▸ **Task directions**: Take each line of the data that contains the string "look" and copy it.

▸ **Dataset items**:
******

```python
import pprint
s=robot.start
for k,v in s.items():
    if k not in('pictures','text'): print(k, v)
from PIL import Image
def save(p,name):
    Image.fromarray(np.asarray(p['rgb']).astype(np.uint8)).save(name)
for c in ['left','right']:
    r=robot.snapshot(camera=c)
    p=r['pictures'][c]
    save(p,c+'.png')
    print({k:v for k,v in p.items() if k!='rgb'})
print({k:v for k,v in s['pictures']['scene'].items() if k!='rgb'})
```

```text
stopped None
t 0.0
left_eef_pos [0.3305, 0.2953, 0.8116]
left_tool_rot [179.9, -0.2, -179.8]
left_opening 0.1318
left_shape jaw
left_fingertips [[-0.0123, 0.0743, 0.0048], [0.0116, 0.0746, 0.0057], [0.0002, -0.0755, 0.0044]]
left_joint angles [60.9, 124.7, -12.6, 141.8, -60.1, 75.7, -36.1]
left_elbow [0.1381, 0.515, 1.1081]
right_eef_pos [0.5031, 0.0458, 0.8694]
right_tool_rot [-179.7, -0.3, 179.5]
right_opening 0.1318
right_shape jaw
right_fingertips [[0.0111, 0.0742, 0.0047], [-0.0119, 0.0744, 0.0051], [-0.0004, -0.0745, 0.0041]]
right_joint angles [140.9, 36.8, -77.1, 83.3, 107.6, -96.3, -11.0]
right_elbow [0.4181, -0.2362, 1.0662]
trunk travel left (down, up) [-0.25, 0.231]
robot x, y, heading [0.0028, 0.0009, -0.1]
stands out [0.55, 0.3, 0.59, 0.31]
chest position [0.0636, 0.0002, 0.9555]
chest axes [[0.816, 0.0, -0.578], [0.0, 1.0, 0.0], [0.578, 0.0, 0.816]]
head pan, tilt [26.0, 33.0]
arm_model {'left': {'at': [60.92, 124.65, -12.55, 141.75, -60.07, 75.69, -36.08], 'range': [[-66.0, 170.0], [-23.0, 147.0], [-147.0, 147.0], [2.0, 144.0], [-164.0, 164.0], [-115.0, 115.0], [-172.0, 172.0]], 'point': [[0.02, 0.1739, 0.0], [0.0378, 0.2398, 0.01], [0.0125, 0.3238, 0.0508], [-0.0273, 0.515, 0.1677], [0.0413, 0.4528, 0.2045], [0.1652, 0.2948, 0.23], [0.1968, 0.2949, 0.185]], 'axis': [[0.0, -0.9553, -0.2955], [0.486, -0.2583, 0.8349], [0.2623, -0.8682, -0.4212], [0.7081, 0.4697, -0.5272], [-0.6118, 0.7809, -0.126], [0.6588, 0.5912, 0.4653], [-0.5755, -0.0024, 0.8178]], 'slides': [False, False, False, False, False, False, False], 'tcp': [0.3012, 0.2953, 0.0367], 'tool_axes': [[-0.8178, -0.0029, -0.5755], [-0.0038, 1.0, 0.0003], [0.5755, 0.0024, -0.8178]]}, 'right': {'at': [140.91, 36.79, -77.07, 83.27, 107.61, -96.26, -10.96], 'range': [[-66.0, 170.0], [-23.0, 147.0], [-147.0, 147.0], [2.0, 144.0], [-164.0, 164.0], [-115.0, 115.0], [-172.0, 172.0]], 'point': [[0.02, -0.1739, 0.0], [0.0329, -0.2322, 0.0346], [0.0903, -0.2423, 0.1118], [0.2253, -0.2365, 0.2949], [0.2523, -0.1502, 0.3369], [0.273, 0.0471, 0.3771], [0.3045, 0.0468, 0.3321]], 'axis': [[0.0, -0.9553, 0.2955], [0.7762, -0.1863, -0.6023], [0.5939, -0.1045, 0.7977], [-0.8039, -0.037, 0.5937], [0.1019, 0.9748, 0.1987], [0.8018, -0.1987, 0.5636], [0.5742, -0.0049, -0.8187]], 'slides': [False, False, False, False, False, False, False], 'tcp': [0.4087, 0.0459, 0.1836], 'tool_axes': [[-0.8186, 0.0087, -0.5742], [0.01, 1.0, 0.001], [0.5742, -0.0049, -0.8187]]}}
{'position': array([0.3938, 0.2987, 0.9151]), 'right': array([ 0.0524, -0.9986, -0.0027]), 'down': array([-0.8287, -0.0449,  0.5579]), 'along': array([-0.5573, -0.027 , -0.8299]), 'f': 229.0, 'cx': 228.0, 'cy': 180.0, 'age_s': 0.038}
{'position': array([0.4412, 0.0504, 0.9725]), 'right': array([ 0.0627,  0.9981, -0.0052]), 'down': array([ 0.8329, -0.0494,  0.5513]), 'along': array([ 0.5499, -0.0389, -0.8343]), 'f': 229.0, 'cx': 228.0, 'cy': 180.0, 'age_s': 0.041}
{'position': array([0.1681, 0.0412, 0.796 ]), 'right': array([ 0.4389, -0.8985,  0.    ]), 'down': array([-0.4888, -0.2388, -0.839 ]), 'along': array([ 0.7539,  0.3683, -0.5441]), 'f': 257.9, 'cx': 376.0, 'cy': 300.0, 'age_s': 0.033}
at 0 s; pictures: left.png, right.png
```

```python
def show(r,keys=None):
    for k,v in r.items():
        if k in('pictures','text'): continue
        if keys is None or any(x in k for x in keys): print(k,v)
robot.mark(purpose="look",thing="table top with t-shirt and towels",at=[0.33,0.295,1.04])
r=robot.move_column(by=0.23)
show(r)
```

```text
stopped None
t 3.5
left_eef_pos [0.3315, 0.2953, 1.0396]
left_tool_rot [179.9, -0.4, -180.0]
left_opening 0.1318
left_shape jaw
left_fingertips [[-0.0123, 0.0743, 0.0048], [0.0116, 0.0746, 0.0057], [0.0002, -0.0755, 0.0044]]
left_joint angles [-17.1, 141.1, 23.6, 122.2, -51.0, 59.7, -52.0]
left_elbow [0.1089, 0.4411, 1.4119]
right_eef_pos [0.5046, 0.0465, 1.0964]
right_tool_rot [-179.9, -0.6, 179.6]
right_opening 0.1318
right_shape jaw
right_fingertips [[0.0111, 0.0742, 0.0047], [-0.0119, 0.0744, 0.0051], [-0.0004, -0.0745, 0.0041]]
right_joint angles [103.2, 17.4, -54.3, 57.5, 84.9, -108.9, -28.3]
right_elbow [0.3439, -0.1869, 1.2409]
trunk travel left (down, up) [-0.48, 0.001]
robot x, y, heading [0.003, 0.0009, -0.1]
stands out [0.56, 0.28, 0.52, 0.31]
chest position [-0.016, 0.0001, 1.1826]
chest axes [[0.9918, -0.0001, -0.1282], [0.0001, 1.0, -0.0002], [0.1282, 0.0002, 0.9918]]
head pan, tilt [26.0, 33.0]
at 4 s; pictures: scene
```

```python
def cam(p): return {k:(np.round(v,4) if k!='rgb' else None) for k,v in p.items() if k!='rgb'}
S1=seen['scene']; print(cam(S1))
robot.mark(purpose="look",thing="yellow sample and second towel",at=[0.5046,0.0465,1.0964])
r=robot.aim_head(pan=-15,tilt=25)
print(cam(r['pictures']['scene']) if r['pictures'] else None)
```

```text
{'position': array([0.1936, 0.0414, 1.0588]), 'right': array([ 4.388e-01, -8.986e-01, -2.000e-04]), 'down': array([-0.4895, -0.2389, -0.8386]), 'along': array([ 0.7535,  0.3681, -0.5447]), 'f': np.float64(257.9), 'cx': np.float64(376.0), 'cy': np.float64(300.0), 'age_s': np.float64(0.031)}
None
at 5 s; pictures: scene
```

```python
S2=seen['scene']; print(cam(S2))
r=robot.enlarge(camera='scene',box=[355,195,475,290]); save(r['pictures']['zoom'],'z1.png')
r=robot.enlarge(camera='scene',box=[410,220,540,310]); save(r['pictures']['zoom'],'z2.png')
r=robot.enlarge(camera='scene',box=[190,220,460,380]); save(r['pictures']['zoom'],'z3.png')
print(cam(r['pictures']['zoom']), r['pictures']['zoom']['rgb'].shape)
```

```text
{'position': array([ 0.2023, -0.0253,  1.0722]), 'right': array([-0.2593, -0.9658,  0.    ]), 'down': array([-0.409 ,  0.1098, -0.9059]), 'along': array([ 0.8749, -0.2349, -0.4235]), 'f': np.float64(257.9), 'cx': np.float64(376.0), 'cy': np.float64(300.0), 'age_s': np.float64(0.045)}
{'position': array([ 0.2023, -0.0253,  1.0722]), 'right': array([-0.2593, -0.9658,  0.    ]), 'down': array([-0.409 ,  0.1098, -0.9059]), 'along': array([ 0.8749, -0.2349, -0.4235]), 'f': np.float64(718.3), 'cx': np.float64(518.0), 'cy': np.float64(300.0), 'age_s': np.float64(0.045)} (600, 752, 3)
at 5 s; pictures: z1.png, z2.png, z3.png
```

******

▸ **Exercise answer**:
robot.mark(purpose="look",thing="table top with t-shirt and towels",at=[0.33,0.295,1.04])
robot.mark(purpose="look",thing="yellow sample and second towel",at=[0.5046,0.0465,1.0964])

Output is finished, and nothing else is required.